From here you will be treated to a rich flowing sea of color, that pictures can not aptly capture nor words dutifully describe. Continue as you see fit. Make sure you have sufficient fuel (for you and your vehicle), as well as water. We had some cell service with Verizon, but don’t count on it to bail you out if you get yourself into trouble. Stay on the hard pack and go slow as there are some soft pockets and significant dips in the road.
We found this road similar to an abyss that draws you in deeper and deeper, enticing you continue on, to see if there is something even more spectacular around the next bend or over the next rolling hill. Be mindful of rattlesnakes if you veer off the beaten path and be sure to practice Leave No Trace (LNT) principles, and to NOT create new tracks with your vehicle.
The California poppy can also be viewed in great numbers as well, not too far from the Antelope Valley Reserve, on the Gorman Hills just off the I-5 freeway in the area commonly known as the “Grapevine”, and in super bloom years closer to my abode in Southern California (proper) at Walker Canyon near Lake Elsinore just off the I-15 (Walker Canyon Rd and Lake St.). I caught a glimpse of this super bloom en route to ref several water polo games in Riverside one fine Saturday morning in mid-March. Alas, no time to enjoy, or ability to snap a picture, whilst driving. Lucky for you there are many YouTube videos that have captured what I was not able to explore myself. Below is a link to get you started.
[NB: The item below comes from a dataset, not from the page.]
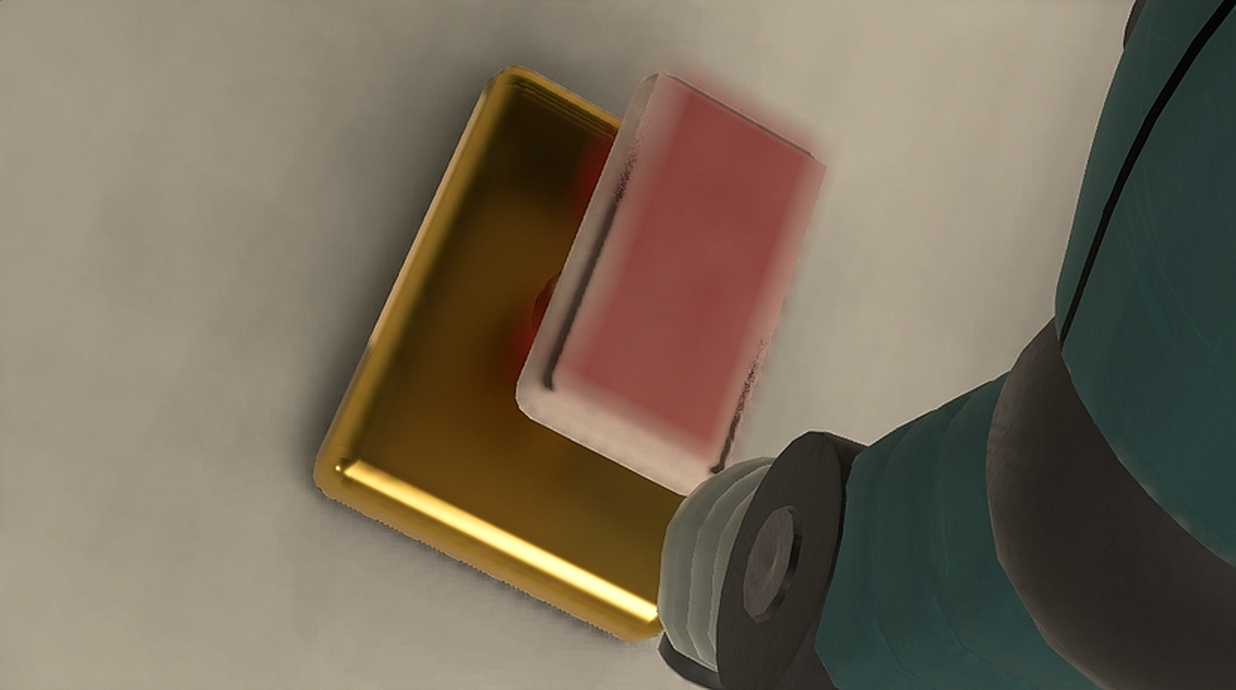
I dare say however, that the Antelope Valley California Poppy Reserve is a much less strenuous trek to view, up close and personal, the poppies and their corresponding colossal cornucopia of color .
Fun Facts: (courtesy of the Internet)
- Native Americans in California valued the poppy as a food source and oil was extracted for medicinal purposes
- April 6th is “California Poppy Day”, and has been since 2010 (good thing we visited on the 5th)
- May 13-18th is “Poppy Week” (although I can’t figure why as they should be “gone” by then…maybe it’s a mourning period)
- The Poppy is also referred to as the “Flame flower” and/or “Copa de Oro (cup of gold)…entirely fitting.
- The California poppy was named the state flower March 2, 1903
- The California poppy species was discovered and named in 1816 by Naturalist Adelbert von Charisso who was aboard the Russian exploring ship, “Rurick” in honor of their ship’s surgeon, J.F. Eschscholtz (it seems that Eschscholzia californica sounded better than Eschscholtzia californica…notice the “t” was left out in the naming)
- Native to the Pacific slope of North America, the California poppy (Eschscholzia californica) can be found as far north as Oregon and extending south into Baja California
- The flowers of the poppy close each night and when it’s cloudy (hence the “tight” blooms when we arrived)
I expect the bloom’s life to extend for several more weeks (thanks to another bout of rain this weekend), in varying degrees of color. But don’t wait too long, or people will tell you…”Ya should have been here yesterday!”